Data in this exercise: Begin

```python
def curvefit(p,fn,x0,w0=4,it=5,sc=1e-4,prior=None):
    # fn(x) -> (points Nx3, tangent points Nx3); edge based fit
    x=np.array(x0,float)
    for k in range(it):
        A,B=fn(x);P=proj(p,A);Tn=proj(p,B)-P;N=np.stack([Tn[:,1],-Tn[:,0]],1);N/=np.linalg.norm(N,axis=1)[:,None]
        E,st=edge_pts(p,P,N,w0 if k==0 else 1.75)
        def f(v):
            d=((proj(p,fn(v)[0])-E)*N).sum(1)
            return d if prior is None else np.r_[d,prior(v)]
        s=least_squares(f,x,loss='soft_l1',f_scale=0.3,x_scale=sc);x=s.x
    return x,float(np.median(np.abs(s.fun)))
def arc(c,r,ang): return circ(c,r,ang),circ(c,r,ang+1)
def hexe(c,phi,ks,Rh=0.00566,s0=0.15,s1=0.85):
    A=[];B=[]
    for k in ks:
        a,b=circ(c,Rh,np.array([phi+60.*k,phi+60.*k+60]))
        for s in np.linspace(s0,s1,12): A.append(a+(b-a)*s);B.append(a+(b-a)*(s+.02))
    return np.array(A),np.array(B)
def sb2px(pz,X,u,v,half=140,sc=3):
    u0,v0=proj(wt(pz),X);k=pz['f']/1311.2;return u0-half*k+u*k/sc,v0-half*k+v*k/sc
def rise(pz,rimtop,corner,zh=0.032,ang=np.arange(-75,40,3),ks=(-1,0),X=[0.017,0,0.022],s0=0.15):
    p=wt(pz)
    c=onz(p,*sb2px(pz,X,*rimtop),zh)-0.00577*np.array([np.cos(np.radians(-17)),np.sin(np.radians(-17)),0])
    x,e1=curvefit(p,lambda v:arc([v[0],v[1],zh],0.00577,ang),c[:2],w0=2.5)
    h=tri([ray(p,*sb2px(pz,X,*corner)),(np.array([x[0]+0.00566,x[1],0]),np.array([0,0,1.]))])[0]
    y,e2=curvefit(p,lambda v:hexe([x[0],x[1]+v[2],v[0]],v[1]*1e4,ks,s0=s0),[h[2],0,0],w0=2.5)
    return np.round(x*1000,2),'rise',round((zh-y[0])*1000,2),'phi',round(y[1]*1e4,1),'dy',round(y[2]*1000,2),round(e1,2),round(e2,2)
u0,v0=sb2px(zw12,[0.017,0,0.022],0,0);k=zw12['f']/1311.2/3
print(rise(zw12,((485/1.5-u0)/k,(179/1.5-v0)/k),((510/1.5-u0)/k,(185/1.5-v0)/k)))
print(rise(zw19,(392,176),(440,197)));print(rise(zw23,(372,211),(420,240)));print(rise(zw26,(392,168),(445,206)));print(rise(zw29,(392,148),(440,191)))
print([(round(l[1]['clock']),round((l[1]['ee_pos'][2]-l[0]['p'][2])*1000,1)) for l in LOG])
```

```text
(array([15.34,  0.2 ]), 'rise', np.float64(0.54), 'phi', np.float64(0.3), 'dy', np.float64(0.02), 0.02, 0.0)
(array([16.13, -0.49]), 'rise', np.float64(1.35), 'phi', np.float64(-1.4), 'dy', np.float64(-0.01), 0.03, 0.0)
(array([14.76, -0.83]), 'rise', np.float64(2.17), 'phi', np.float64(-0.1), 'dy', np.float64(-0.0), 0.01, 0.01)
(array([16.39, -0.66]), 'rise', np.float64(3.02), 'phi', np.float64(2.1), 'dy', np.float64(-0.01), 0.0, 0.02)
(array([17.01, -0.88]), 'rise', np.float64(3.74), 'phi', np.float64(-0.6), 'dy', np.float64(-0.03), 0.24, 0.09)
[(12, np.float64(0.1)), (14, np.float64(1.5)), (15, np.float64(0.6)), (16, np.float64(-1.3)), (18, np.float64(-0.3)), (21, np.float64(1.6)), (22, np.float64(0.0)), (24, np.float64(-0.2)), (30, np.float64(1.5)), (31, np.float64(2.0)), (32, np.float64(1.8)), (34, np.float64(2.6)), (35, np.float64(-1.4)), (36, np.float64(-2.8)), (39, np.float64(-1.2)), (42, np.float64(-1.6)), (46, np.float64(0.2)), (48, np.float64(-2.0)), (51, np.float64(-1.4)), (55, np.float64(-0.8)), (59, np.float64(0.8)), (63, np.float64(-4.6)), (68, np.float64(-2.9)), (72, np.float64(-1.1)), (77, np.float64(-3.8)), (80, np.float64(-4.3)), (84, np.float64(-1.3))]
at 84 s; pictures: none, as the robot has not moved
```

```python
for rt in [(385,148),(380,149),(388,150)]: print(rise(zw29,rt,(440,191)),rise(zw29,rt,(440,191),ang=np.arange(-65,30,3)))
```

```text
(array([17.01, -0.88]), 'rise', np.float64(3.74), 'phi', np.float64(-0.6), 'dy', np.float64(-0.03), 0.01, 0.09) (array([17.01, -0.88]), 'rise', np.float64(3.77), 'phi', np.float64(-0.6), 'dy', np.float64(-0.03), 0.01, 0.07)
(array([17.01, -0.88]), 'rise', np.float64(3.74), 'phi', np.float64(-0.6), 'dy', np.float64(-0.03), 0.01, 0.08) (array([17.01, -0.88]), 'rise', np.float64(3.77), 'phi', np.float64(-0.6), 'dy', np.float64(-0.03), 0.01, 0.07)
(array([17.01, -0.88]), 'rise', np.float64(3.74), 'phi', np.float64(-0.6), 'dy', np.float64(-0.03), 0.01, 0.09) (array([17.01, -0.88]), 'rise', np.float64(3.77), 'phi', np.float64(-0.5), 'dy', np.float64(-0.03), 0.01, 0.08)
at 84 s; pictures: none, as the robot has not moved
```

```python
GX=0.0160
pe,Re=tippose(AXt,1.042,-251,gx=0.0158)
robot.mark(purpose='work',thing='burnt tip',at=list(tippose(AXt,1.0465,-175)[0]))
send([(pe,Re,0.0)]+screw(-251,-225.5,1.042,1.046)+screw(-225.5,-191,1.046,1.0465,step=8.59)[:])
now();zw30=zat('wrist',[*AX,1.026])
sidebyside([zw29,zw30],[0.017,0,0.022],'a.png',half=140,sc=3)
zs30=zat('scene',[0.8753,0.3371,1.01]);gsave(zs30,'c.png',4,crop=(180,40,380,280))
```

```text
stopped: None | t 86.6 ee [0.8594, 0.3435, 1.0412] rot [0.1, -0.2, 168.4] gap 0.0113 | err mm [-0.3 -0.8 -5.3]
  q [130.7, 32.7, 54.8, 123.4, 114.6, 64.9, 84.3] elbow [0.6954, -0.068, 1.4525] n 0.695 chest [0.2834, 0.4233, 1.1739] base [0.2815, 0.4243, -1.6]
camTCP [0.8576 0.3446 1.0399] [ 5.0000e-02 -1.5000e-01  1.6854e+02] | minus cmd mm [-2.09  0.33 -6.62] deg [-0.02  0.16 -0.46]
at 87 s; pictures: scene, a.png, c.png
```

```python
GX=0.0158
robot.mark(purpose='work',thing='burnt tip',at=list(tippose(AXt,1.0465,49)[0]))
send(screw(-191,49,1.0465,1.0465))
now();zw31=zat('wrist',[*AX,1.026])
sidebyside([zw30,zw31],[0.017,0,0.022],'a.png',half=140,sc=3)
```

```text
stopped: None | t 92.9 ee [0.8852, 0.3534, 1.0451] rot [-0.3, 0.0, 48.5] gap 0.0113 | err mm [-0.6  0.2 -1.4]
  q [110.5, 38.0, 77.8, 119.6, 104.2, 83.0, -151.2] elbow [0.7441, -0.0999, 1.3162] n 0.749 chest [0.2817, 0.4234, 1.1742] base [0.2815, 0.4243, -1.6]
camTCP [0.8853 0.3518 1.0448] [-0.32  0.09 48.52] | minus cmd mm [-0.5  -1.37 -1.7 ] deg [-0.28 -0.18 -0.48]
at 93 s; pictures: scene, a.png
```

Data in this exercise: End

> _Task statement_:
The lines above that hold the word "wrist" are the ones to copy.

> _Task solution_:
now();zw30=zat('wrist',[*AX,1.026])
now();zw31=zat('wrist',[*AX,1.026])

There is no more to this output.